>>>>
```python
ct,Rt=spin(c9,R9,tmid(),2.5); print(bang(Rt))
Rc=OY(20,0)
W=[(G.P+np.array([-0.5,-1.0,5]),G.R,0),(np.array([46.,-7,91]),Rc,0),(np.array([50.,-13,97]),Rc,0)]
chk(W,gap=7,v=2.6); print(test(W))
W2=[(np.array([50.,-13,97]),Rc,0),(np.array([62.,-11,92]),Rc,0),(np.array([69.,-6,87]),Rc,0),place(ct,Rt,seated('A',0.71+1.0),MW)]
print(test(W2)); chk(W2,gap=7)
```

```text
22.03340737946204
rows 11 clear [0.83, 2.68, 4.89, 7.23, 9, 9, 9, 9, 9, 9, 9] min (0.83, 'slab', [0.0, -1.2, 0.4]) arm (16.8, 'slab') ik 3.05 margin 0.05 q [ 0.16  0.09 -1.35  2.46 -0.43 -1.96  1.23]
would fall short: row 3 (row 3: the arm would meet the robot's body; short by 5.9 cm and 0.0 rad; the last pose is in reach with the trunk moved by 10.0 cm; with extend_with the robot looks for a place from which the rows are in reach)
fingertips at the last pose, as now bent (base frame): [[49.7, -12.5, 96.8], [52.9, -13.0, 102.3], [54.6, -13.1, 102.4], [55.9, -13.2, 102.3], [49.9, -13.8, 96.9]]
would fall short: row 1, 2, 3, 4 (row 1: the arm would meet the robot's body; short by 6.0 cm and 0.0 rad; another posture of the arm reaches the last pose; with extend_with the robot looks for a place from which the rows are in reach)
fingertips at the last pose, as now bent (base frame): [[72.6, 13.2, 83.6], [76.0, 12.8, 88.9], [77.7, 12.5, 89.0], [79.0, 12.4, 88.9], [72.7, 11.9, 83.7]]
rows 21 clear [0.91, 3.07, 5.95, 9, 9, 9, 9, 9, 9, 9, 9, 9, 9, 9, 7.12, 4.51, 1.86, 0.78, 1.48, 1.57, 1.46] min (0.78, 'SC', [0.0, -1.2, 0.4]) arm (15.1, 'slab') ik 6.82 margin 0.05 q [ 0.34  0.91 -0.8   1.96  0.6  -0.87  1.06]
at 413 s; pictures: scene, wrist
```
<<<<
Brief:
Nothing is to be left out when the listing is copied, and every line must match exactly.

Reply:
```python
ct,Rt=spin(c9,R9,tmid(),2.5); print(bang(Rt))
Rc=OY(20,0)
W=[(G.P+np.array([-0.5,-1.0,5]),G.R,0),(np.array([46.,-7,91]),Rc,0),(np.array([50.,-13,97]),Rc,0)]
chk(W,gap=7,v=2.6); print(test(W))
W2=[(np.array([50.,-13,97]),Rc,0),(np.array([62.,-11,92]),Rc,0),(np.array([69.,-6,87]),Rc,0),place(ct,Rt,seated('A',0.71+1.0),MW)]
print(test(W2)); chk(W2,gap=7)
```

```text
22.03340737946204
rows 11 clear [0.83, 2.68, 4.89, 7.23, 9, 9, 9, 9, 9, 9, 9] min (0.83, 'slab', [0.0, -1.2, 0.4]) arm (16.8, 'slab') ik 3.05 margin 0.05 q [ 0.16  0.09 -1.35  2.46 -0.43 -1.96  1.23]
would fall short: row 3 (row 3: the arm would meet the robot's body; short by 5.9 cm and 0.0 rad; the last pose is in reach with the trunk moved by 10.0 cm; with extend_with the robot looks for a place from which the rows are in reach)
fingertips at the last pose, as now bent (base frame): [[49.7, -12.5, 96.8], [52.9, -13.0, 102.3], [54.6, -13.1, 102.4], [55.9, -13.2, 102.3], [49.9, -13.8, 96.9]]
would fall short: row 1, 2, 3, 4 (row 1: the arm would meet the robot's body; short by 6.0 cm and 0.0 rad; another posture of the arm reaches the last pose; with extend_with the robot looks for a place from which the rows are in reach)
fingertips at the last pose, as now bent (base frame): [[72.6, 13.2, 83.6], [76.0, 12.8, 88.9], [77.7, 12.5, 89.0], [79.0, 12.4, 88.9], [72.7, 11.9, 83.7]]
rows 21 clear [0.91, 3.07, 5.95, 9, 9, 9, 9, 9, 9, 9, 9, 9, 9, 9, 7.12, 4.51, 1.86, 0.78, 1.48, 1.57, 1.46] min (0.78, 'SC', [0.0, -1.2, 0.4]) arm (15.1, 'slab') ik 6.82 margin 0.05 q [ 0.34  0.91 -0.8   1.96  0.6  -0.87  1.06]
at 413 s; pictures: scene, wrist
```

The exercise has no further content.